Review: Imperial Twilight

4 stars
When Britain went to war to sell drugs

Imperial Twilight: The Opium War and the End of China’s Last Golden Age is an attempt by American historian Stephen Platt to explain the causes of the First Opium War (1839-1842) between the United Kingdom and China under the Qing dynasty, and to contextualize it in the history of the declining Celestial Empire.

Platt is a gifted storyteller, and the book puts significant focus on individual actors. It begins with the story of British merchant James Flint’s ill-fated 1759 expedition to change the conditions under which British traders operated; it ends with the protagonists of the First Opium War, such as Foreign Secretary Lord Palmerston, Chinese anti-drug official Lin Zexu, and William Jardine, one of the leading opium smugglers.

Platt also tells us about some of the domestic threats the Chinese empire was facing during this era: on land, the White Lotus Rebellion that combined political grievances with religious fanaticism; at sea, a formidable united pirate fleet known as the “Red Flag Fleet”, commanded by a female leader, Ching Shih. The Qing dynasty’s ineffective response to these threats is symptomatic of the “imperial twilight” of the book’s title.


Stacking room at an opium factory in Patna, India (1850). (Credit: W. S. Sherwill. Public domain.)

Wars for drugs

The foreign opium trade itself had its roots mainly in India, where the East India Company controlled much of its production. Platt explains how the explosion of production and trade turned a luxury drug into a major national health problem for China and drained the domestic economy of silver that was used to pay drug dealers.

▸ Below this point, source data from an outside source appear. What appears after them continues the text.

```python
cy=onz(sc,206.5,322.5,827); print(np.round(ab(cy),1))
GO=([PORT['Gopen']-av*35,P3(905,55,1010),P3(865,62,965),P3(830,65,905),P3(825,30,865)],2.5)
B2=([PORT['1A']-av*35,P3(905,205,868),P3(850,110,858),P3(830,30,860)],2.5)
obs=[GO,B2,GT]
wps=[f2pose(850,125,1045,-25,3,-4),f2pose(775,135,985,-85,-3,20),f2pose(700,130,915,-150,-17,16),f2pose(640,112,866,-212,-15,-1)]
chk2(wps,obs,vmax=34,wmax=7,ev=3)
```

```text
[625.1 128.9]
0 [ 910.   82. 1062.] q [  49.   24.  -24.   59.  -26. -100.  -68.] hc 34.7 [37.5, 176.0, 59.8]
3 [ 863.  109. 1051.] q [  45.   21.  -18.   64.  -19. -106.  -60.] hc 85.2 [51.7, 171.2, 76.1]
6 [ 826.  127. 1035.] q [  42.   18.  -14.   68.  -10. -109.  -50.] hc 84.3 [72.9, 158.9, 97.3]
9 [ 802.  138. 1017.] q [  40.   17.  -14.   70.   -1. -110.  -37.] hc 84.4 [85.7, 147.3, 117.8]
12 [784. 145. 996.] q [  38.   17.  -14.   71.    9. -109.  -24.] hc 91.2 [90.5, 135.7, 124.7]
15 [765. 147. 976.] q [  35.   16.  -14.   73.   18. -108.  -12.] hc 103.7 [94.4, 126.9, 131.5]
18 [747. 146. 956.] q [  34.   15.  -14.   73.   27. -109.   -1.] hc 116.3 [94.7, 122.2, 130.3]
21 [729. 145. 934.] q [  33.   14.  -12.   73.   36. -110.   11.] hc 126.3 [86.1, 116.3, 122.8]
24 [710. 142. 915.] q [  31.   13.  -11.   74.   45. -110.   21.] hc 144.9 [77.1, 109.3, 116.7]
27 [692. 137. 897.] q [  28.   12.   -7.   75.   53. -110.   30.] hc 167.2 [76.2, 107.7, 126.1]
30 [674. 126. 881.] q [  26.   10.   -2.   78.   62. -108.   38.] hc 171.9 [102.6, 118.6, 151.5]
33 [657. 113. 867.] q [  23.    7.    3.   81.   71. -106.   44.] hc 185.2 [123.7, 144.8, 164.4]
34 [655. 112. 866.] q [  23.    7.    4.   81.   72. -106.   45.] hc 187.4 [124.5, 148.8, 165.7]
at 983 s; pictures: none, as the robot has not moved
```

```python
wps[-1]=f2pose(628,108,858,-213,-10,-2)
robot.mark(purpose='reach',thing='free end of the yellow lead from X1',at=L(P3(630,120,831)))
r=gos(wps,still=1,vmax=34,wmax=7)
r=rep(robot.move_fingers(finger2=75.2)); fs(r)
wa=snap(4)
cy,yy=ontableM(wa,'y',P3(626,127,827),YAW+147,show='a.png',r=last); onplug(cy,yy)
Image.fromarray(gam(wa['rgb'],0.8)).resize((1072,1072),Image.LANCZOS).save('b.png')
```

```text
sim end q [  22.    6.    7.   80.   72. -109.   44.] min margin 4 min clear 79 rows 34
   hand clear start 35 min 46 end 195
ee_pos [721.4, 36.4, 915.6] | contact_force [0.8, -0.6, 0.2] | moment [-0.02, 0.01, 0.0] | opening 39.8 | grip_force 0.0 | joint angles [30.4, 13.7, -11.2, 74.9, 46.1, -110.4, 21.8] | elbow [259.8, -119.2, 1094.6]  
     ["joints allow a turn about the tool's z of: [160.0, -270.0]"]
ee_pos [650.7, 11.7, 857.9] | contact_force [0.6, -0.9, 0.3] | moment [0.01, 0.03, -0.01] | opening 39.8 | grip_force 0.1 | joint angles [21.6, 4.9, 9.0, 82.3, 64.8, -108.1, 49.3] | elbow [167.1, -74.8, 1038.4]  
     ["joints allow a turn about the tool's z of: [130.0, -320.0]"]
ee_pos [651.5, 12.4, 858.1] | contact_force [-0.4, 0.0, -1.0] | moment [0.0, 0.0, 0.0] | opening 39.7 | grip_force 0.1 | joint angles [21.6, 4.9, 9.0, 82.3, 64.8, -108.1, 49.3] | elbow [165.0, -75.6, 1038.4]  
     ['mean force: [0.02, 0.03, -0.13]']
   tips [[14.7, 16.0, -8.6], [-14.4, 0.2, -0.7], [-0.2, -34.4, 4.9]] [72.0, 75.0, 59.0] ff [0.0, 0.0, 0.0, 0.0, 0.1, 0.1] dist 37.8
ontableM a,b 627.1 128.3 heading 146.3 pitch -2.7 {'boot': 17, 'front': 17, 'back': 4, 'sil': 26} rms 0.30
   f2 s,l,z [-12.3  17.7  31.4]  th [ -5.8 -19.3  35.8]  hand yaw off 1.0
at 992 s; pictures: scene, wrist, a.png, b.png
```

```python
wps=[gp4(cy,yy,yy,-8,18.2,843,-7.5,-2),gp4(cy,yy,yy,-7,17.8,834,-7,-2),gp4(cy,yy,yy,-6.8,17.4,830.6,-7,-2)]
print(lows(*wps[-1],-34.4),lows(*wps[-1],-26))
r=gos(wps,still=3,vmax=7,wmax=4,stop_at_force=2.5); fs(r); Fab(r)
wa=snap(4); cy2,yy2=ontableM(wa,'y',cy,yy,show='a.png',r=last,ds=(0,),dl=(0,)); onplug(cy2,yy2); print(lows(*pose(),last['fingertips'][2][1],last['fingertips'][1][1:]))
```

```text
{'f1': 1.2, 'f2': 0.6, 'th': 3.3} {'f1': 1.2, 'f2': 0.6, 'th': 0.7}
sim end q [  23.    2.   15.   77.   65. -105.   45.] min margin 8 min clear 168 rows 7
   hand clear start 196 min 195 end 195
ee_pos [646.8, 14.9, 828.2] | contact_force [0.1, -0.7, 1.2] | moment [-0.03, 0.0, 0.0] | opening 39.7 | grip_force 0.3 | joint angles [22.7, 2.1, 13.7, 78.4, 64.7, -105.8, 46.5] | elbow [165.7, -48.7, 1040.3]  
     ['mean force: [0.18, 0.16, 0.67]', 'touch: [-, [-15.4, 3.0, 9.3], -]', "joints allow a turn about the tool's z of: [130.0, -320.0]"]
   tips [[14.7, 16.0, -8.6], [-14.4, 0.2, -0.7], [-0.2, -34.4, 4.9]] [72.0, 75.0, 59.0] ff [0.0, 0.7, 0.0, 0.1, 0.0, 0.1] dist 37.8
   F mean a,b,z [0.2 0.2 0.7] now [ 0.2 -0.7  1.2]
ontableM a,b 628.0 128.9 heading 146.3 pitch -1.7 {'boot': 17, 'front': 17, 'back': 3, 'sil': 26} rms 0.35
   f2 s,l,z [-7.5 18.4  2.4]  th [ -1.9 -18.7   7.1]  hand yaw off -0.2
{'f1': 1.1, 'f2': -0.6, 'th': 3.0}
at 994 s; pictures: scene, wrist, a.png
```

After largely unsuccessful efforts to police Chinese traders and users (and a tantalizing flirtation with the idea of legalization), the empire appointed an official named Lin Zexu to a position we might today call a drug czar. Lin cracked down on the the foreign traders who brought opium into the country; he blockaded their ships, seized their opium, and ordered the destruction of more than 1,000 tons of it.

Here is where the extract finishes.